To help meet the critical demand for special education teachers, Old Dominion University is reshaping its program to provide students with an opportunity to receive licensure to teach special education, general curriculum, K-12, upon receipt of their bachelor of science degree in interdisciplinary studies.

ODU's College of Arts and Letters, in cooperation with the Darden College of Education, has modified the university's undergraduate teacher preparation program to help the commonwealth of Virginia meet this immediate need for special education teachers. The program, which will be offered starting with the fall 2009 semester, recently received approval from the Virginia Department of Education.

"This interdisciplinary studies teacher preparation program will provide an increased pool of well-trained, well-qualified, special education teachers who will understand and have experience with the theories and instructional strategies to effectively teach special education students," said Elizabeth Esinhart, program director.

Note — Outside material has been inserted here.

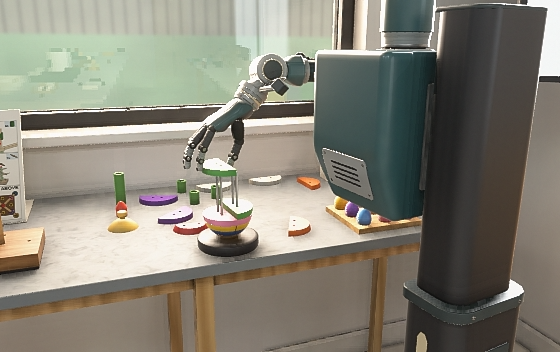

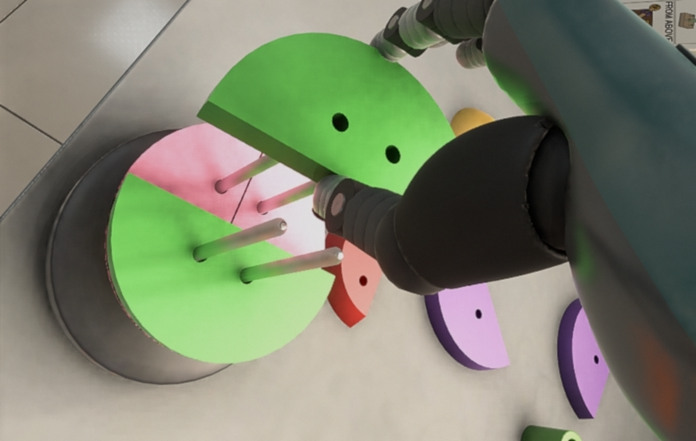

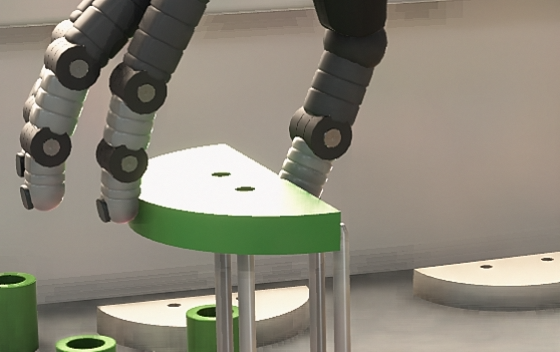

"It also will result in lower attrition rates for new teachers since they will have received the instruction and practical experience to be more effective as teachers. This opportunity for licensure at the undergraduate level modifies the former program that required students to complete graduate work prior to receiving their teaching license."

Interdisciplinary studies teacher candidates who select this program will be able to earn full licensure to teach special education while becoming highly qualified to teach either elementary education or secondary English. The multidisciplinary course work in the baccalaureate degree will span the disciplines of English literature, composition and linguistics; history; fine and performing arts; mathematics and statistics; natural sciences; social sciences; human growth and development; and educational foundations, technology, theories and methods.

In addition, students will have opportunities for several early field experiences prior to student teaching. The program will be offered on the main ODU campus, as well as at the university's higher education centers and distance learning sites.

"Many states, including Virginia, struggle with teacher supply and demand, particularly with regards to special education teachers," said Cheryl Baker, graduate program director for special education. "Combine the fact that teacher preparation programs graduate only half the number of teachers needed to fulfill the needs of the K-12 system with research that suggests approximately 30 percent of new teachers will leave the profession within five years of entry, and it is no surprise that special education classrooms are sometimes filled with under-qualified teachers."

Of the 132 school divisions surveyed by the state, less than 30 percent projected an adequate number of special educators through the 2011-12 school year, Baker added, while an average of almost 40 percent anticipated a severe shortage for special education teaching and administrative positions for their school division in Virginia.

"I am delighted that this new program will both help reduce the teacher shortage and help these children with special needs by providing highly qualified teachers," said William Graves, dean of the university's Darden College of Education. "ODU is working to meet the needs of the commonwealth for highly qualified teachers in every child's classroom."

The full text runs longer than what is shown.